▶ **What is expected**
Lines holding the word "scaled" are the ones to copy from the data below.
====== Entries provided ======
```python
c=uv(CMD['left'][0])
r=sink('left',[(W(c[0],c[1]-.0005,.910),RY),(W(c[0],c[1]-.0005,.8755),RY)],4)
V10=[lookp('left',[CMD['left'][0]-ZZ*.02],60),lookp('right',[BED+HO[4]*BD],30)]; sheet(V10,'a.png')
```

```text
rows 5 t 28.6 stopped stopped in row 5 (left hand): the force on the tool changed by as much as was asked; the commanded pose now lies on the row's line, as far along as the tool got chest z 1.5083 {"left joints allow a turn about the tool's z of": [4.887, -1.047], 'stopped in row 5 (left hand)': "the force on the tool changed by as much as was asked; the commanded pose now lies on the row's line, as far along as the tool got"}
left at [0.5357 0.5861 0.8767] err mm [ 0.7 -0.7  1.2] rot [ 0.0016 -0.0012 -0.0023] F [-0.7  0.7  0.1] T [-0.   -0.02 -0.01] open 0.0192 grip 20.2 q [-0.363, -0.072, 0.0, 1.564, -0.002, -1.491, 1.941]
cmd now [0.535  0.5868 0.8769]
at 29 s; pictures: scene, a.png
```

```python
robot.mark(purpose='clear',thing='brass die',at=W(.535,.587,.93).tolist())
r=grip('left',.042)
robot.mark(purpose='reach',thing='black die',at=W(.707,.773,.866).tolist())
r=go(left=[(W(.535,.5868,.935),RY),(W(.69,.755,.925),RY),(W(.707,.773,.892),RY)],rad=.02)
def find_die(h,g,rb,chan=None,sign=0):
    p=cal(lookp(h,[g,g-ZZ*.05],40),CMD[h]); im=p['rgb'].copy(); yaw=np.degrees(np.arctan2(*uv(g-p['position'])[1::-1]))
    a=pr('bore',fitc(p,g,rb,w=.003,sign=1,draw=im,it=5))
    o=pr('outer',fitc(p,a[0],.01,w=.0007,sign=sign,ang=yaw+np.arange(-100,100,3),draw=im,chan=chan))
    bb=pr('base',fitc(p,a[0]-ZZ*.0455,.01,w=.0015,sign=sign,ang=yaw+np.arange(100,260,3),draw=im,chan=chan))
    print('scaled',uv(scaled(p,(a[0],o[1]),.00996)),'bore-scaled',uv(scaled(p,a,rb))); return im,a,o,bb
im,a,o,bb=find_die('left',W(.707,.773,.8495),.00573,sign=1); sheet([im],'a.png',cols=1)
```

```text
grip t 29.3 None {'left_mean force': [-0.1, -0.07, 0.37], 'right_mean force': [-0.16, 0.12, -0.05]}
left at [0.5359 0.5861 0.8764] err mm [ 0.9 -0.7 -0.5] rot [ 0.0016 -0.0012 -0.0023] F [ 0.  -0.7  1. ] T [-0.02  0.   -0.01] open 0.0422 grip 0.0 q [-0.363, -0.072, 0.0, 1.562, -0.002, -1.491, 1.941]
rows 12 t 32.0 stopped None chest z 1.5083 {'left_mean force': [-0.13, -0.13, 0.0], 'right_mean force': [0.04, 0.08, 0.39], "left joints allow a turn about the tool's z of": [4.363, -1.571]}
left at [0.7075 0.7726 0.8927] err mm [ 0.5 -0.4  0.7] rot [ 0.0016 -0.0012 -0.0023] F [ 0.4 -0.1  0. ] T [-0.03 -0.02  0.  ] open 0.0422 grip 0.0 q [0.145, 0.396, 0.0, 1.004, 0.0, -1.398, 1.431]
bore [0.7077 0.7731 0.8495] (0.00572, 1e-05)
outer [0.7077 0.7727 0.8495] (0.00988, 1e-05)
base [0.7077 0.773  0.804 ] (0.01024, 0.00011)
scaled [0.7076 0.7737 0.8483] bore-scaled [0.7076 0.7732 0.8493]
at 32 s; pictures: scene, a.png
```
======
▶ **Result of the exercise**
    print('scaled',uv(scaled(p,(a[0],o[1]),.00996)),'bore-scaled',uv(scaled(p,a,rb))); return im,a,o,bb
scaled [0.7076 0.7737 0.8483] bore-scaled [0.7076 0.7732 0.8493]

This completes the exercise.